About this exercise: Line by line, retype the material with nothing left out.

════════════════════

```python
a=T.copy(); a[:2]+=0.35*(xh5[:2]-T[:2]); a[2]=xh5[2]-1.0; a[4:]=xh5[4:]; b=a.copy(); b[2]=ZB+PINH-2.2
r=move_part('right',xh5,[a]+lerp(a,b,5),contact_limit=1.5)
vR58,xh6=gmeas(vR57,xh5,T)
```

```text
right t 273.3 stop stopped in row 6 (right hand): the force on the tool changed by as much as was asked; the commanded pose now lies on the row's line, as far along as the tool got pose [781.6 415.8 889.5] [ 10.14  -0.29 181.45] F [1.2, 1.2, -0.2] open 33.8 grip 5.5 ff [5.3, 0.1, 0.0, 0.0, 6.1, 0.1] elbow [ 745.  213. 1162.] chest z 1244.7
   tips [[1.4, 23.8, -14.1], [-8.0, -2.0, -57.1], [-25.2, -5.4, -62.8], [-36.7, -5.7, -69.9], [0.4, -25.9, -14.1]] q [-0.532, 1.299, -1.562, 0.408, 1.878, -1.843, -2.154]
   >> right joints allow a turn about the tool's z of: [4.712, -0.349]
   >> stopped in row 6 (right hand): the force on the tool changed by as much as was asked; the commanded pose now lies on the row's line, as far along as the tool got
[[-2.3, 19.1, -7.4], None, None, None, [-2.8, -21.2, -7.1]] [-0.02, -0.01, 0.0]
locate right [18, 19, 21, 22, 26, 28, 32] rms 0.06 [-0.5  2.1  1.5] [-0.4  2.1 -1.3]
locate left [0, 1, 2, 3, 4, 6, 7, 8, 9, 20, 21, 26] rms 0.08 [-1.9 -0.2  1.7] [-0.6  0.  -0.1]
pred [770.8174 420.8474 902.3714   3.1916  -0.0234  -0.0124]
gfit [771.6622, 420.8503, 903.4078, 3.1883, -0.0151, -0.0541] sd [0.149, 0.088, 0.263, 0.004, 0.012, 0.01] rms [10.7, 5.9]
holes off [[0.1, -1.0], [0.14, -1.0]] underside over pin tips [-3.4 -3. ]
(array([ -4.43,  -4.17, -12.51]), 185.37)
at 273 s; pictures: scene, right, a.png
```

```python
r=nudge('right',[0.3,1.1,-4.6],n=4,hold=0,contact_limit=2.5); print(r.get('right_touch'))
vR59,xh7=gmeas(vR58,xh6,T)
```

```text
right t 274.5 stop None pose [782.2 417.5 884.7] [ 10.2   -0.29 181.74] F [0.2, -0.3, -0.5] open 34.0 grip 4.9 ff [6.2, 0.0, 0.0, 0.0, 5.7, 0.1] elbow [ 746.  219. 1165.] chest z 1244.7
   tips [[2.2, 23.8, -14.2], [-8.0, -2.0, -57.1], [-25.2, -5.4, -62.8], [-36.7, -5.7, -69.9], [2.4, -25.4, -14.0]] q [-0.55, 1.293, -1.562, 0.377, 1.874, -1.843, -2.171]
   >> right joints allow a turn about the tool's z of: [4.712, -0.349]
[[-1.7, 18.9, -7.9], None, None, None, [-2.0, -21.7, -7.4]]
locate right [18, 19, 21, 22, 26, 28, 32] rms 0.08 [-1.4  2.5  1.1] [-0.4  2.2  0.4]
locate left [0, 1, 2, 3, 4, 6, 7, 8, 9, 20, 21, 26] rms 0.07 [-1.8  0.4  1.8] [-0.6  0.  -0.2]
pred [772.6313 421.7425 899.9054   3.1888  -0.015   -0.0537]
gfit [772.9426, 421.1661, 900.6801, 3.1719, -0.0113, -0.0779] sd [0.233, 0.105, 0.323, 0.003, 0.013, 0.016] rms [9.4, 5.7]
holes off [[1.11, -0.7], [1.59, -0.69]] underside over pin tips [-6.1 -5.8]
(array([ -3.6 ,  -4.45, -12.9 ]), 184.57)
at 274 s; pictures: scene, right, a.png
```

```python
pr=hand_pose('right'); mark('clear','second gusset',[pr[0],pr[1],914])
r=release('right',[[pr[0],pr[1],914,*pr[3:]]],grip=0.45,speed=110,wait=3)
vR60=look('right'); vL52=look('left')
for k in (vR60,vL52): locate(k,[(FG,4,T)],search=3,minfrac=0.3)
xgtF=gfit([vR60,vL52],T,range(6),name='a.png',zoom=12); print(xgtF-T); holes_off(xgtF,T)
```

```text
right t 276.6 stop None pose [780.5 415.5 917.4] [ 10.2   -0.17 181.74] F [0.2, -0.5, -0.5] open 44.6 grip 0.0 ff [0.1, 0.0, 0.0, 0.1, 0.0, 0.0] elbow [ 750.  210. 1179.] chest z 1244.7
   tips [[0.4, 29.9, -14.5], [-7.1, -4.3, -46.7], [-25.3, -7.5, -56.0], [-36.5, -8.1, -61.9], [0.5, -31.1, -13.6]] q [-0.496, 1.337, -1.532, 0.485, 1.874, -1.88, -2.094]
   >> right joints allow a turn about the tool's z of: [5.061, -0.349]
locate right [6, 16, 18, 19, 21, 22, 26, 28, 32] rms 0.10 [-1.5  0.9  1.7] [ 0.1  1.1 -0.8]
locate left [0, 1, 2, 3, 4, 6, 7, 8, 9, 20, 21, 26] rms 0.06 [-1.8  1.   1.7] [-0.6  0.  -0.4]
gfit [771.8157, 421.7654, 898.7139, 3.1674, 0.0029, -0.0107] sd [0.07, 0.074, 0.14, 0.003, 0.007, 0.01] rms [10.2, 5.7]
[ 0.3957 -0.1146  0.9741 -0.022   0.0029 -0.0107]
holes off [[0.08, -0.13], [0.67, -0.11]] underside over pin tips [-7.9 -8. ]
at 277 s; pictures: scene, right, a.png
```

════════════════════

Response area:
```python
a=T.copy(); a[:2]+=0.35*(xh5[:2]-T[:2]); a[2]=xh5[2]-1.0; a[4:]=xh5[4:]; b=a.copy(); b[2]=ZB+PINH-2.2
r=move_part('right',xh5,[a]+lerp(a,b,5),contact_limit=1.5)
vR58,xh6=gmeas(vR57,xh5,T)
```

```text
right t 273.3 stop stopped in row 6 (right hand): the force on the tool changed by as much as was asked; the commanded pose now lies on the row's line, as far along as the tool got pose [781.6 415.8 889.5] [ 10.14  -0.29 181.45] F [1.2, 1.2, -0.2] open 33.8 grip 5.5 ff [5.3, 0.1, 0.0, 0.0, 6.1, 0.1] elbow [ 745.  213. 1162.] chest z 1244.7
   tips [[1.4, 23.8, -14.1], [-8.0, -2.0, -57.1], [-25.2, -5.4, -62.8], [-36.7, -5.7, -69.9], [0.4, -25.9, -14.1]] q [-0.532, 1.299, -1.562, 0.408, 1.878, -1.843, -2.154]
   >> right joints allow a turn about the tool's z of: [4.712, -0.349]
   >> stopped in row 6 (right hand): the force on the tool changed by as much as was asked; the commanded pose now lies on the row's line, as far along as the tool got
[[-2.3, 19.1, -7.4], None, None, None, [-2.8, -21.2, -7.1]] [-0.02, -0.01, 0.0]
locate right [18, 19, 21, 22, 26, 28, 32] rms 0.06 [-0.5  2.1  1.5] [-0.4  2.1 -1.3]
locate left [0, 1, 2, 3, 4, 6, 7, 8, 9, 20, 21, 26] rms 0.08 [-1.9 -0.2  1.7] [-0.6  0.  -0.1]
pred [770.8174 420.8474 902.3714   3.1916  -0.0234  -0.0124]
gfit [771.6622, 420.8503, 903.4078, 3.1883, -0.0151, -0.0541] sd [0.149, 0.088, 0.263, 0.004, 0.012, 0.01] rms [10.7, 5.9]
holes off [[0.1, -1.0], [0.14, -1.0]] underside over pin tips [-3.4 -3. ]
(array([ -4.43,  -4.17, -12.51]), 185.37)
at 273 s; pictures: scene, right, a.png
```

```python
r=nudge('right',[0.3,1.1,-4.6],n=4,hold=0,contact_limit=2.5); print(r.get('right_touch'))
vR59,xh7=gmeas(vR58,xh6,T)
```

```text
right t 274.5 stop None pose [782.2 417.5 884.7] [ 10.2   -0.29 181.74] F [0.2, -0.3, -0.5] open 34.0 grip 4.9 ff [6.2, 0.0, 0.0, 0.0, 5.7, 0.1] elbow [ 746.  219. 1165.] chest z 1244.7
   tips [[2.2, 23.8, -14.2], [-8.0, -2.0, -57.1], [-25.2, -5.4, -62.8], [-36.7, -5.7, -69.9], [2.4, -25.4, -14.0]] q [-0.55, 1.293, -1.562, 0.377, 1.874, -1.843, -2.171]
   >> right joints allow a turn about the tool's z of: [4.712, -0.349]
[[-1.7, 18.9, -7.9], None, None, None, [-2.0, -21.7, -7.4]]
locate right [18, 19, 21, 22, 26, 28, 32] rms 0.08 [-1.4  2.5  1.1] [-0.4  2.2  0.4]
locate left [0, 1, 2, 3, 4, 6, 7, 8, 9, 20, 21, 26] rms 0.07 [-1.8  0.4  1.8] [-0.6  0.  -0.2]
pred [772.6313 421.7425 899.9054   3.1888  -0.015   -0.0537]
gfit [772.9426, 421.1661, 900.6801, 3.1719, -0.0113, -0.0779] sd [0.233, 0.105, 0.323, 0.003, 0.013, 0.016] rms [9.4, 5.7]
holes off [[1.11, -0.7], [1.59, -0.69]] underside over pin tips [-6.1 -5.8]
(array([ -3.6 ,  -4.45, -12.9 ]), 184.57)
at 274 s; pictures: scene, right, a.png
```

```python
pr=hand_pose('right'); mark('clear','second gusset',[pr[0],pr[1],914])
r=release('right',[[pr[0],pr[1],914,*pr[3:]]],grip=0.45,speed=110,wait=3)
vR60=look('right'); vL52=look('left')
for k in (vR60,vL52): locate(k,[(FG,4,T)],search=3,minfrac=0.3)
xgtF=gfit([vR60,vL52],T,range(6),name='a.png',zoom=12); print(xgtF-T); holes_off(xgtF,T)
```

```text
right t 276.6 stop None pose [780.5 415.5 917.4] [ 10.2   -0.17 181.74] F [0.2, -0.5, -0.5] open 44.6 grip 0.0 ff [0.1, 0.0, 0.0, 0.1, 0.0, 0.0] elbow [ 750.  210. 1179.] chest z 1244.7
   tips [[0.4, 29.9, -14.5], [-7.1, -4.3, -46.7], [-25.3, -7.5, -56.0], [-36.5, -8.1, -61.9], [0.5, -31.1, -13.6]] q [-0.496, 1.337, -1.532, 0.485, 1.874, -1.88, -2.094]
   >> right joints allow a turn about the tool's z of: [5.061, -0.349]
locate right [6, 16, 18, 19, 21, 22, 26, 28, 32] rms 0.10 [-1.5  0.9  1.7] [ 0.1  1.1 -0.8]
locate left [0, 1, 2, 3, 4, 6, 7, 8, 9, 20, 21, 26] rms 0.06 [-1.8  1.   1.7] [-0.6  0.  -0.4]
gfit [771.8157, 421.7654, 898.7139, 3.1674, 0.0029, -0.0107] sd [0.07, 0.074, 0.14, 0.003, 0.007, 0.01] rms [10.2, 5.7]
[ 0.3957 -0.1146  0.9741 -0.022   0.0029 -0.0107]
holes off [[0.08, -0.13], [0.67, -0.11]] underside over pin tips [-7.9 -8. ]
at 277 s; pictures: scene, right, a.png
```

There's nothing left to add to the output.